Description Constraint syntax
Require a custom memory limit for all containers of a Cloud Run service.

    name: organizations/ORGANIZATION_ID/customConstraints/custom.memoryLimit
    resourceTypes:
    - run.googleapis.com/Service
    methodTypes:
    - CREATE
    - UPDATE
    condition: "resource.spec.template.spec.containers.all(container, 'memory' in container.resources.limits && container.resources.limits['memory'] <= 'MEMORY_LIMIT')"
    actionType: ALLOW
    displayName: memoryLimitCap
    description: Require the container memory limit to be set to <= MEMORY_LIMIT.
Description Constraint syntax
Prevent the Cloud Run launch stage from being changed from default GA to a non-GA launch stage.

    name: organizations/ORGANIZATION_ID/customConstraints/custom.launchStage
    resourceTypes:
    - run.googleapis.com/Service
    methodTypes:
    - CREATE
    - UPDATE
    condition: "!('run.googleapis.com/launch-stage' in resource.metadata.annotations) || resource.metadata.annotations['run.googleapis.com/launch-stage'] == 'GA'"
    actionType: ALLOW
    displayName: launchStage
    description: Only allow users to create and update Cloud Run services with either an unset launch stage (default is GA) or a launch stage explicitly set to GA.
Description Constraint syntax
Require Binary Authorization to be set to default.

    name: organizations/ORGANIZATION_ID/customConstraints/custom.binaryAuthorization
    resourceTypes:
    - run.googleapis.com/Service
    methodTypes:
    - CREATE
    - UPDATE
    condition: "'run.googleapis.com/binary-authorization' in resource.metadata.annotations && resource.metadata.annotations['run.googleapis.com/binary-authorization'] == 'default'"
    actionType: ALLOW
    displayName: binaryAuthorization
    description: Require binaryAuthorization to be set to default.
Description Constraint syntax
Require that services have a liveness probe for every container.

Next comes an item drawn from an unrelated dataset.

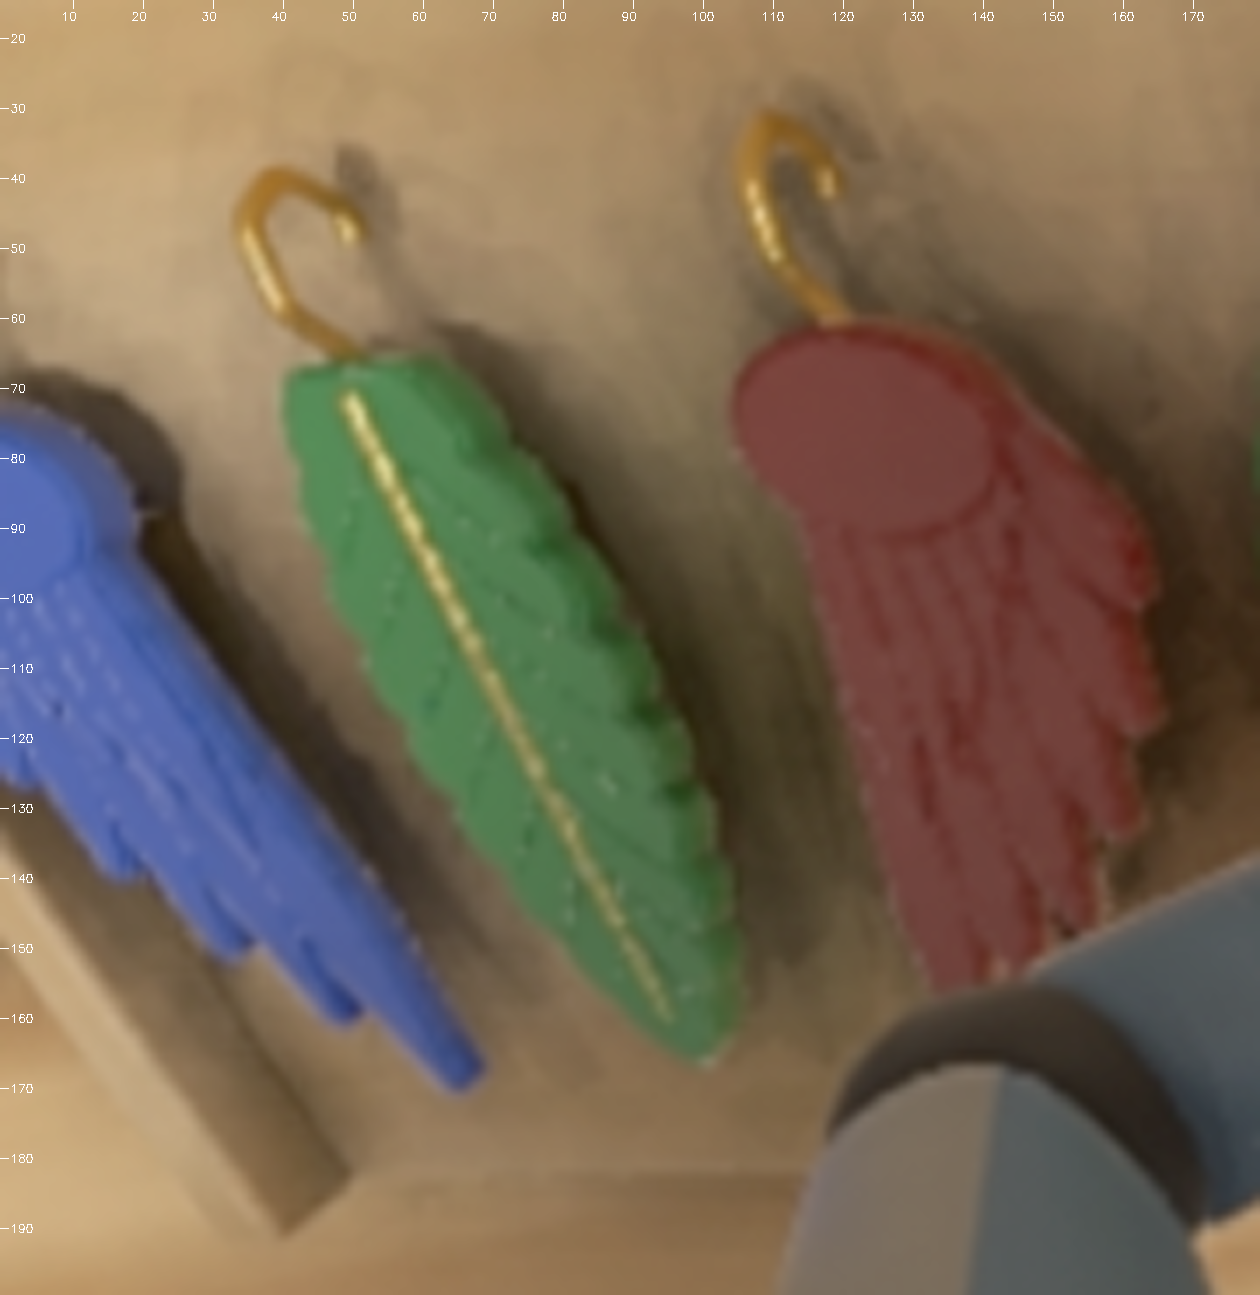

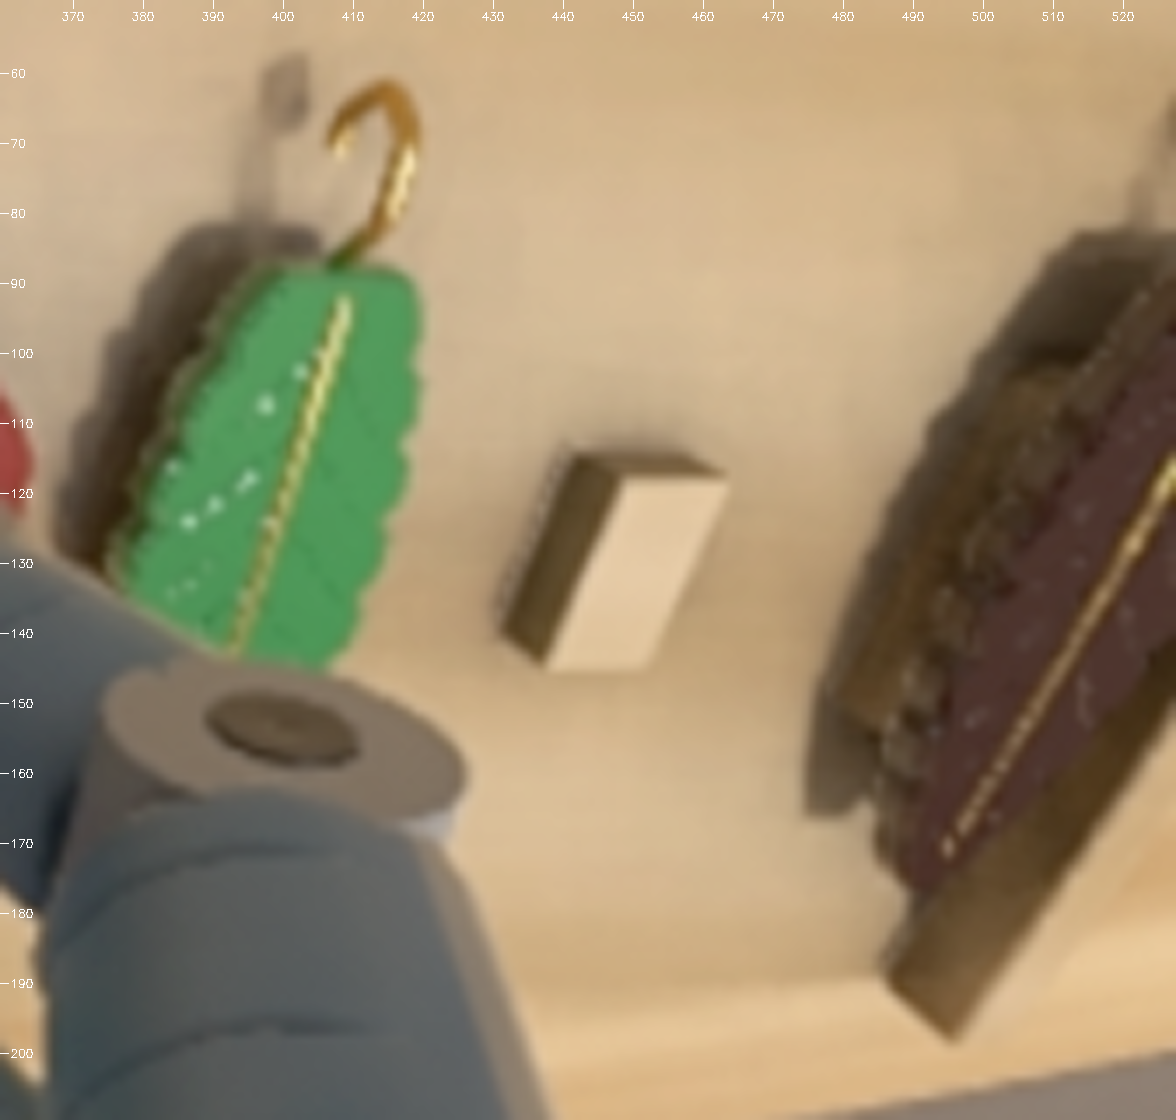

    name: organizations/ORGANIZATION_ID/customConstraints/custom.livenessProbe
    resourceTypes:
    - run.googleapis.com/Service
    methodTypes:
    - CREATE
    - UPDATE
    condition: "resource.spec.template.spec.containers.all(container, has(container.livenessProbe.initialDelaySeconds))"
    actionType: ALLOW
    displayName: livenessProbe
    description: Require all containers to have a liveness probe configured with initialDelaySeconds.
Description Constraint syntax
Require that a service has at least one sidecar container that uses an image beginning with a specified prefix and a port equal to a specified number.

    name: organizations/ORGANIZATION_ID/customConstraints/custom.requireSidecar
    resourceTypes:
    - run.googleapis.com/Service
    methodTypes:
    - CREATE
    - UPDATE
    condition: "resource.spec.template.spec.containers.exists(container, container.image.startsWith('us-docker.pkg.dev/cloud-ops-agents-artifacts/cloud-run-gmp-sidecar/') && container.ports.exists(port, port.containerPort == 8081))"
    actionType: ALLOW
    displayName: requireSidecar
    description: Require at least one container with an image that starts with "us-docker.pkg.dev/cloud-ops-agents-artifacts/cloud-run-gmp-sidecar/" and uses port 8081.